Assume the following two matrices:
\[\mathbf{A} = \left[\begin{array} {rrr} A_{11} & A_{12} \\ A_{21} & A_{22} \end{array}\right] \]
\[\mathbf{A^T} = \left[\begin{array} {rrr} A_{11} & A_{21} \\ A_{12} & A_{22} \end{array}\right] \] If we multiply AAT the value in the first cell (position 1,1) would be \[ A_{11}A_{11}+A_{12}A_{12} \] whereas if we multiply ATA the value in the first cell would be \[A_{11}A_{11}+A_{21}A_{21}\] So clearly the two are not equivalent.
LU_decomp <- function(A){
### Check to make sure matrix is not singular, rectangular, or comprised of zeros on pivot
if(sum(diag(A)==0)>0 | qr(A)$rank<max(nrow(A), ncol(A))) {
message("Error: This matrix cannot be decomposed.")
} else {
U <- A
# Get U by going column by column and algebraically putting zeros in all positions below the diagonal
for (j in 1:(ncol(U)-1)){
for (i in (j+1):nrow(U)){
if (U[i,j]!=0){U[i,] <- U[i, ] - U[j, ]*(U[i,j]/U[j,j])}
}
}
# Get L by restating L U = A as U_inv L_inv = A_inv ,solving for L_inv, and then taking inverse to get L
U_inv <- solve(U)
A_inv <- solve(A)
L_inv <- solve(U_inv, A_inv)
L <- solve(L_inv)
list(L=round(L,2) , U=round(U,2))
}
}
### Test the function
test_A <- rbind(c(1, 1, 3),
c(2, -1, 5),
c(-1, -2, 4))
LU <- LU_decomp(test_A)\[A= \begin{bmatrix} 1 & 1 & 3 \\ 2 & -1 & 5 \\ -1 & -2 & 4 \\ \end{bmatrix} \]

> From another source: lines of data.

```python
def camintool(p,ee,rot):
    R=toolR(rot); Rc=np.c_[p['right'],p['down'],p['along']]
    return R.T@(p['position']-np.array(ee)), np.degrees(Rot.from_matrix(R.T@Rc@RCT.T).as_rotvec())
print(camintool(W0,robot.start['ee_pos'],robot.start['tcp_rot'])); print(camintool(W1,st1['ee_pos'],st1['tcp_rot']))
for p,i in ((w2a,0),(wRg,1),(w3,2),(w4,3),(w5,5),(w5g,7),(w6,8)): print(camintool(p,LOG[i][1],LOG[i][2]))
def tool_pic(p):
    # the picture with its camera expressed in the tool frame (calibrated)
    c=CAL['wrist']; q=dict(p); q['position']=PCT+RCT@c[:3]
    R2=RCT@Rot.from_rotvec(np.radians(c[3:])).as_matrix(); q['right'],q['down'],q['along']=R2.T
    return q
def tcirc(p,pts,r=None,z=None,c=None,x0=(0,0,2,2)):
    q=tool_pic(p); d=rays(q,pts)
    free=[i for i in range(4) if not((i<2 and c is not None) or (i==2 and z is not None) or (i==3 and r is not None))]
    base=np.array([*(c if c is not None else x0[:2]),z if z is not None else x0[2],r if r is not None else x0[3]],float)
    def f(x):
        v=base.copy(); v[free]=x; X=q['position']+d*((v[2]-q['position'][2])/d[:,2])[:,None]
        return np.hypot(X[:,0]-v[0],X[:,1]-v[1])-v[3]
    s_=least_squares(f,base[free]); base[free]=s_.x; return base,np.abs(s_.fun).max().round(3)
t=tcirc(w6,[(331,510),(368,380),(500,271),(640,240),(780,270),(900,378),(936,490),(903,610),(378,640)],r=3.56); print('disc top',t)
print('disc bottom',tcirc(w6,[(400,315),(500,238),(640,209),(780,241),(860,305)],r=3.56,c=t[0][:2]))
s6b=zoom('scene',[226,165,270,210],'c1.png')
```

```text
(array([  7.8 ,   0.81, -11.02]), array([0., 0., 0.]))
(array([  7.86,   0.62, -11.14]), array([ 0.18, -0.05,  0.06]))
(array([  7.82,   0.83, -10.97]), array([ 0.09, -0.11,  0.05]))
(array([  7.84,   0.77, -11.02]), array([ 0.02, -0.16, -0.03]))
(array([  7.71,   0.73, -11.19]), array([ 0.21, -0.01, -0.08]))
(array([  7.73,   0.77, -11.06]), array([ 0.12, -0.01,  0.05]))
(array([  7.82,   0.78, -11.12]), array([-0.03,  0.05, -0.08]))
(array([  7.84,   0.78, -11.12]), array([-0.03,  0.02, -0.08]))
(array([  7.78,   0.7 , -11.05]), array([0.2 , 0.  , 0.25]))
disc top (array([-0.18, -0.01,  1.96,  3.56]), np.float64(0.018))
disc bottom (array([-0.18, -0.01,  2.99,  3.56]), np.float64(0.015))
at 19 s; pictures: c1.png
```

\[L= \begin{bmatrix} 1 & 0 & 0 \\ 2 & 1 & 0 \\ -1 & 0.33 & 1 \\ \end{bmatrix} \]
\[U= \begin{bmatrix} 1 & 1 & 3 \\ 0 & -3 & -1 \\ 0 & 0 & 7.33 \\ \end{bmatrix} \]
# try matrix with zero pivot
test_A <- rbind(c(0,1,1),
c(1,2,3),
c(7,7,9))
LU_decomp(test_A)## Error: This matrix cannot be decomposed.# try matrix that is singular
test_A <- rbind(c(1,1,1),
c(1,2,3),
c(7,7,7))
LU_decomp(test_A)## Error: This matrix cannot be decomposed.